Specific powers are attributed to the Italian Anti-corruption Authority (ANAC), as to ensure effective coordination and exchange of information with the Italian Prosecutor’s Offices investigating cases of corruption, as well as to enable the ANAC to supervise relevant public tenders, having also in this regard inspection and sanctioning powers.
12. What are the legal consequences of being found guilty of bribery offences?
Individuals charged with corruption crimes face up to 12 years’ imprisonment, depending on the bribery offence concerned (according to the recent increase of sanctions pursuant to Spazzacorrotti law).
Individuals convicted with more than two years’ imprisonment for corruption crimes also face the permanent prohibition of holding public office, as well as a perpetual ban from concluding contracts with Public Administration.
The debarment from contracting with the Public Administration can now be applied to individuals, as a precautionary measure, also before the issuance of the judgment according to the recent reform of the legislation made by Spazzacorrotti law.
In the case of conviction for corruption, the confiscation of the price (i.e. the amount of money promised for the commission of the crime) or of the profit (i.e. the advantage deriving from the commission of the crime) of the bribery, or the confiscation of goods belonging to the offender that are of equal value to the said price or profit, is ordered (Section 322-ter ICC).
Companies convicted of bribery offences may face:
i. pecuniary penalties up to a maximum of more than EUR1 million for corruption crimes (depending on the criminal offence concerned);
ii. disqualifying sanctions, ranging from four to seven years in the case of crimes committed by top managers and from two to four years in cases of crimes committed by employees – applicable also before the start of the trial – as follows:
a) a ban on carrying out the company’s business activity;
b) suspension or withdrawal of authorizations, licenses or concessions functional to the commission of the crime;
c) a ban on concluding contracts with the Public Administration;
d) exclusion from (or withdrawal of) contributions, assistance and financing; and
e) a ban on advertising goods or services.
iii. confiscation of corporate assets; and
iv. the publication of the conviction.
The above-mentioned disqualifying sanctions can be reduced up to a maximum of two years if the company, before the first-instance decision, actively cooperated with the Authorities and eliminated the gaps in its organizational structure through the effective adoption and implementation of a proper compliance program, pursuant to the 231 Decree.
13. Are deferred prosecution agreements (DPAs) or other similar settlement mechanisms available?

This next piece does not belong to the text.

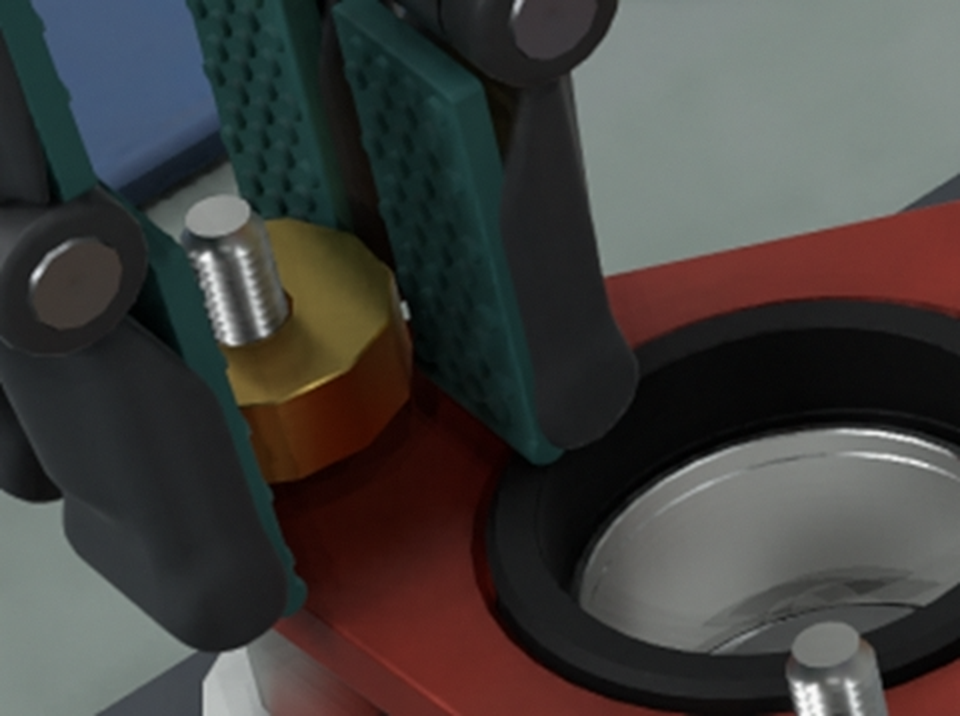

If certain conditions are met, a plea bargain (so-called patteggiamento) with Italian prosecuting authorities is allowed for by Italian law (Section 444 Italian Code of Criminal Procedure, ICCP).
In particular, patteggiamento is a special proceeding whereby the defendant, in agreement with the Public Prosecutor, does not admit guilt, but offers to accept the punishment, at the same time requesting the judge to impose a sanction reduced by up to one-third compared with the one provided for by the law for the criminal offence concerned.
Even though a judgment issued upon a patteggiamento is not a guilty verdict, pursuant to ICCP it is equivalent to a conviction. Indeed, certain effects of patteggiamento are the same as those of convictions, e.g., imposition of a criminal sanction (even though in a reduced amount), as established in the plea bargain agreement, and possible confiscation of property etc.